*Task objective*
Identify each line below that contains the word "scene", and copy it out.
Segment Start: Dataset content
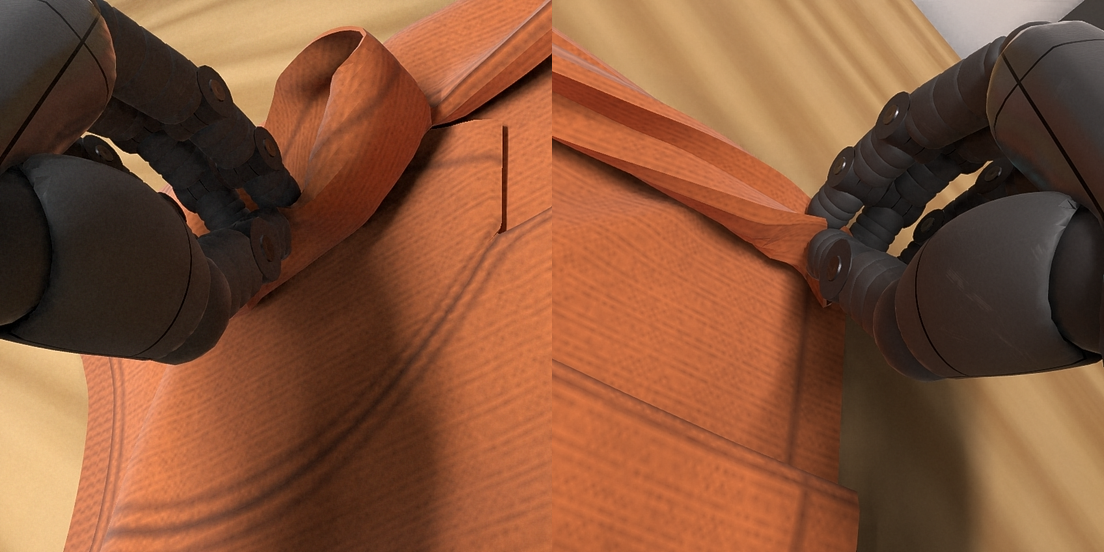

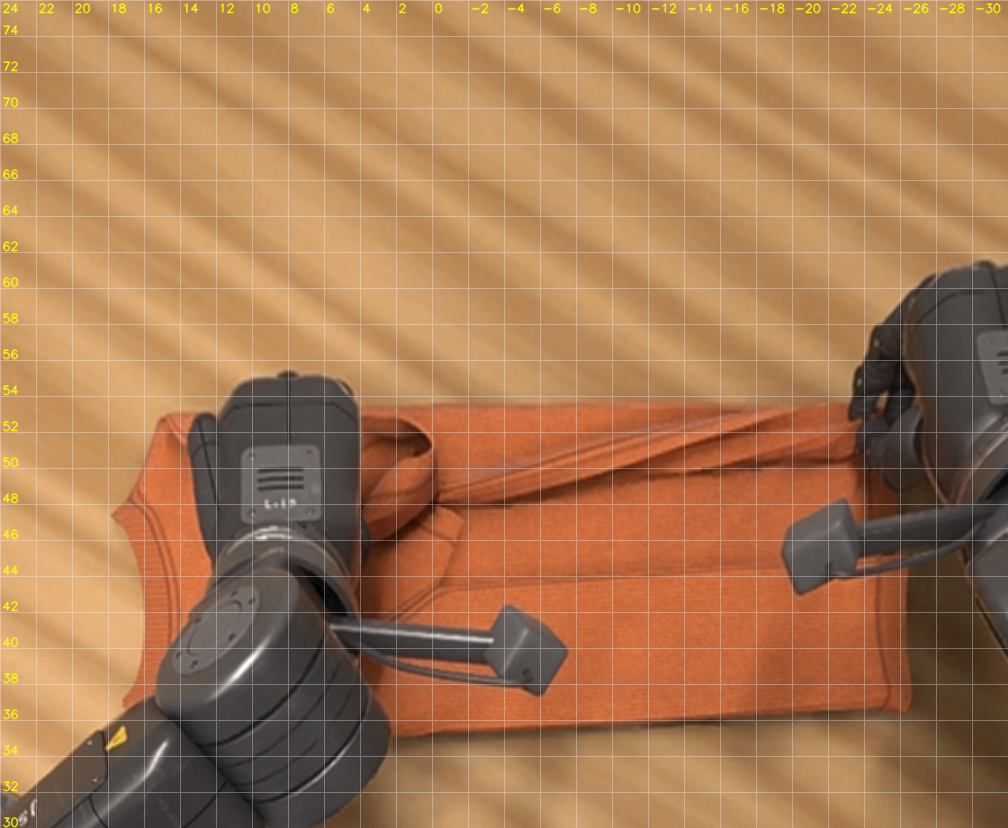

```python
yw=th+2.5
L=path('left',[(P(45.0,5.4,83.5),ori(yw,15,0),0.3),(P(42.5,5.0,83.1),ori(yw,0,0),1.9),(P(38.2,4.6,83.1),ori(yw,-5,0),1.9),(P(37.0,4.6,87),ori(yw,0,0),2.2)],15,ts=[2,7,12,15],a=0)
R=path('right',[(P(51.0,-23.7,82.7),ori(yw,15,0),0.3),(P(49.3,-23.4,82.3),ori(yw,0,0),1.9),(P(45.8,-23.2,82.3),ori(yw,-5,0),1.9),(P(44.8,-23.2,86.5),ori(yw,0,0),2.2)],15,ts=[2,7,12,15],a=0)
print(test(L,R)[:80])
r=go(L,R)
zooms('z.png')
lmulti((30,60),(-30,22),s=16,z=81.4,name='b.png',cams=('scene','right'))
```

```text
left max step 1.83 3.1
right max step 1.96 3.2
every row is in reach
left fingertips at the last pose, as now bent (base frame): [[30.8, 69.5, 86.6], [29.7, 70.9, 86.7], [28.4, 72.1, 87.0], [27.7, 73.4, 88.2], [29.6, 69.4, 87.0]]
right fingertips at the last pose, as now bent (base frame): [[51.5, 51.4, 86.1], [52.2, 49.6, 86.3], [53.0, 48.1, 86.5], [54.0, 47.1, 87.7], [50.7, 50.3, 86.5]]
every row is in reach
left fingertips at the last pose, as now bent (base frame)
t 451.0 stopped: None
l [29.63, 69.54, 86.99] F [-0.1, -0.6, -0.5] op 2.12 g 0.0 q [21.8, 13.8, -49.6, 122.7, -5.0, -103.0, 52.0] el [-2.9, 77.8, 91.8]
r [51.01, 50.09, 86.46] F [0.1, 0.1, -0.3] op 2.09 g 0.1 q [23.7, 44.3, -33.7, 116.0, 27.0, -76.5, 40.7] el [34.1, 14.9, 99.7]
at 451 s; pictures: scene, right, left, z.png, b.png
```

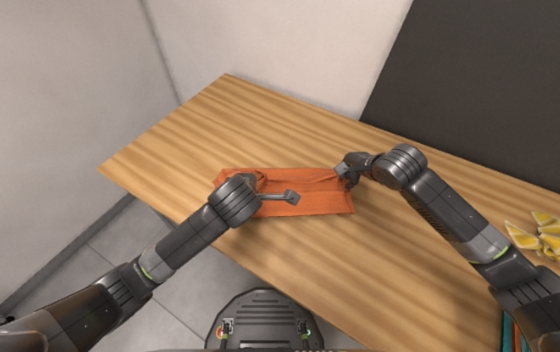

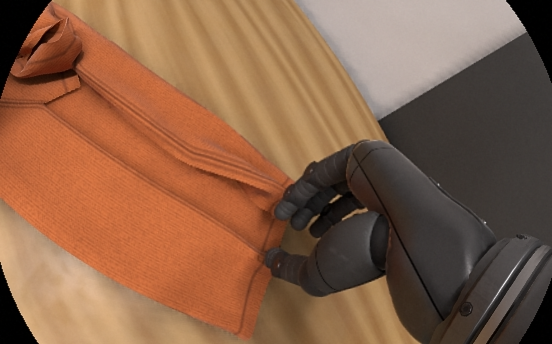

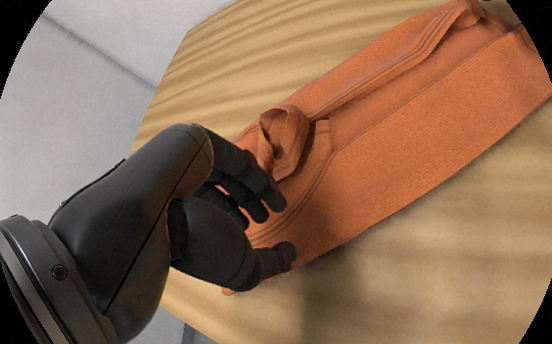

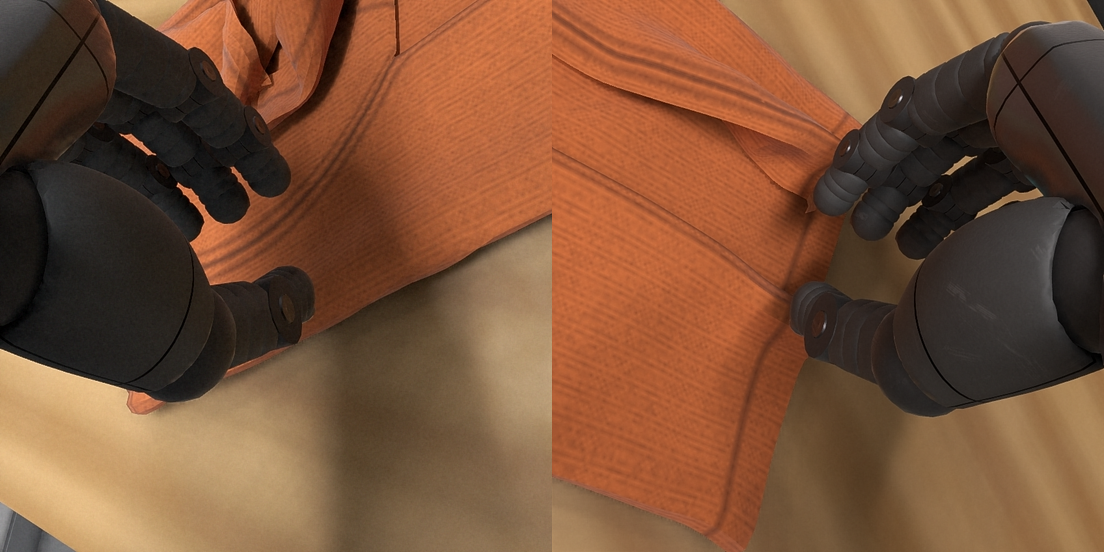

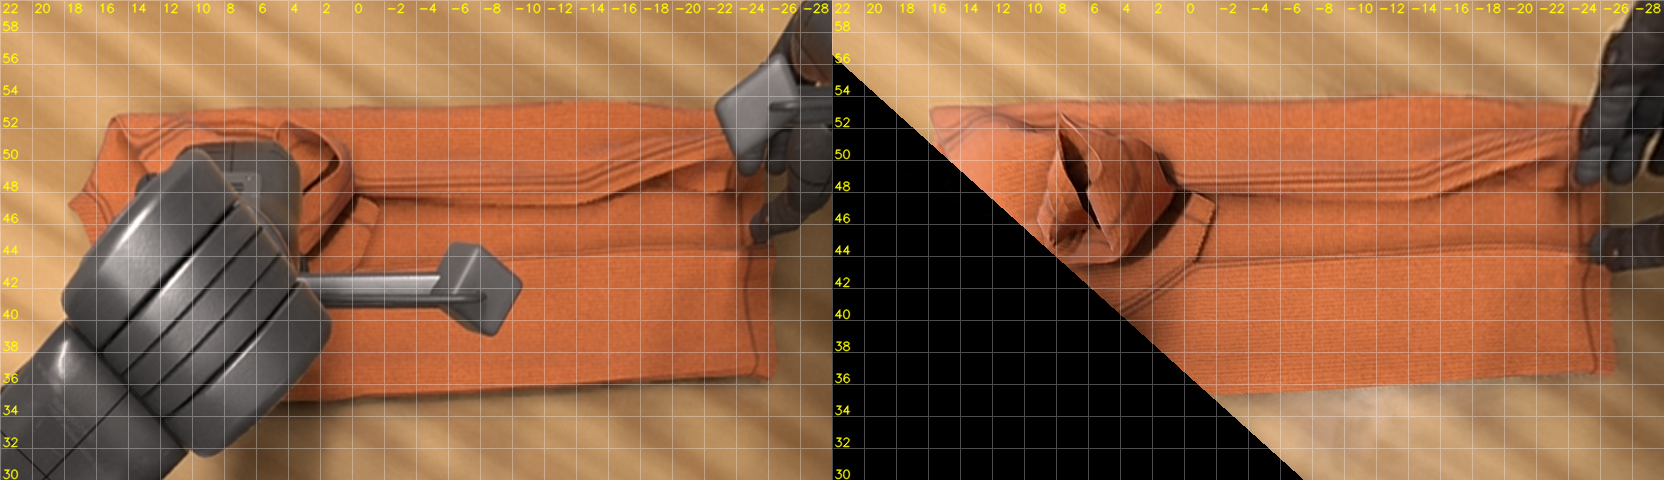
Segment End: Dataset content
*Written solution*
lmulti((30,60),(-30,22),s=16,z=81.4,name='b.png',cams=('scene','right'))
at 451 s; pictures: scene, right, left, z.png, b.png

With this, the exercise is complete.